Pakar masalah penuaan di University of Birmingham, Steven Austad mengatakan kepada the Guardian, supaya harapan hidup kembali meningkat, diperlukan pendekatan baru yang berfokus pada pencegahan penyakit.
“Geroscience berfokus pada peningkatan kesehatan dengan menangani proses biologis yang mendasari penuaan, yang menyebabkan munculnya hampir semua penyakit dan menurunkan kualitas hidup atau membunuh kita,” ujar Austad.
“Kemajuan ini mulai terlihat di klinik. Jadi, meskipun saya percaya analisis tentang perlambatan peningkatan harapan hidup ini, proyeksi penulis tentang perlambatan bertahap yang berkelanjutan selama sisa abad ini menurut saya terlalu dini.”

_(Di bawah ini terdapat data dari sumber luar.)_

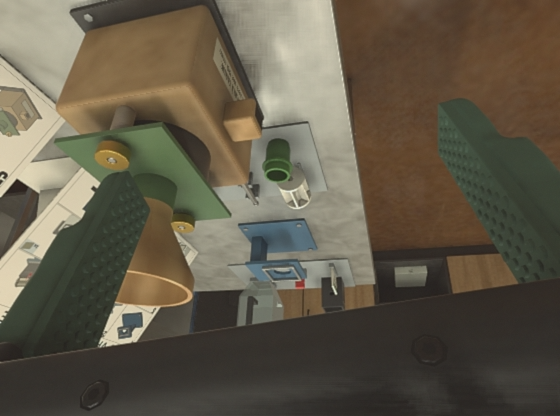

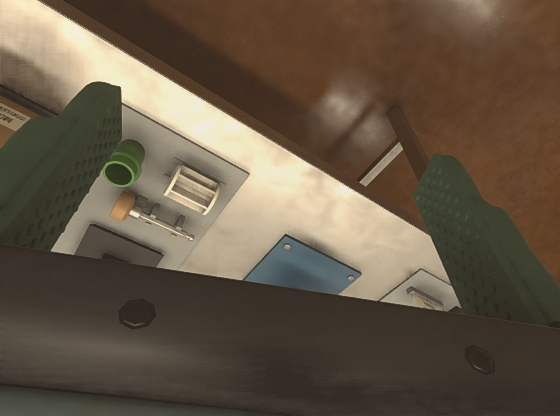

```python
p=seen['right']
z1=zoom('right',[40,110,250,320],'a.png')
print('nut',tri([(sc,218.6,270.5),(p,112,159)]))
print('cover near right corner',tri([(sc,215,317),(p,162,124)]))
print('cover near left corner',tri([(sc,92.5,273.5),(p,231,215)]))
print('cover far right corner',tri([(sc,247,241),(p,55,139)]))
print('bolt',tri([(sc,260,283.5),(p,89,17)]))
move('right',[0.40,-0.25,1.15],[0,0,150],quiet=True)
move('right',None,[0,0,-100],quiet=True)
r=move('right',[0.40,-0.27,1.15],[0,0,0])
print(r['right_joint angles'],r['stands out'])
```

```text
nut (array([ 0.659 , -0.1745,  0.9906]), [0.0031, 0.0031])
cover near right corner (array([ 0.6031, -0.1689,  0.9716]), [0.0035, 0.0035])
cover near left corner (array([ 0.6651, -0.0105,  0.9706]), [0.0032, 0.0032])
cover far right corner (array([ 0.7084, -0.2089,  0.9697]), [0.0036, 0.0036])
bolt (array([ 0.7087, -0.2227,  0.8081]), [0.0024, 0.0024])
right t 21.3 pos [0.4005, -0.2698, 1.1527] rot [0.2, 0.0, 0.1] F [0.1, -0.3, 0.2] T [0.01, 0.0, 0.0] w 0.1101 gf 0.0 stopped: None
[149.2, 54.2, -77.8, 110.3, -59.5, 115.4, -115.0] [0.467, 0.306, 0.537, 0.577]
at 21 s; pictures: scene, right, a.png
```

Sementara itu, pakar demografi di Max Planck Institute for Demograhic Research di Rostock, Dmitri Jdanov menyebut, Olshansky terlalu pesimis tentang kemungkinan kemajuan. “Perkembangan teknologi baru yang cepat dapat menyebabkan revolusi kesehatan yang tak terduga,” kata Jdanov kepada Nature.
“Seabad yang lalu, hanya sedikit peneliti yang mengira angka kematian anak dapat dikurangi secara signifikan. Namun, kemajuan dalam bidang vaksin, pendidikan, dan kesehatan masyarakat telah memangkas angka tersebut lebih dari 20% pada 1950 menjadi kurang dari 4% saat ini.”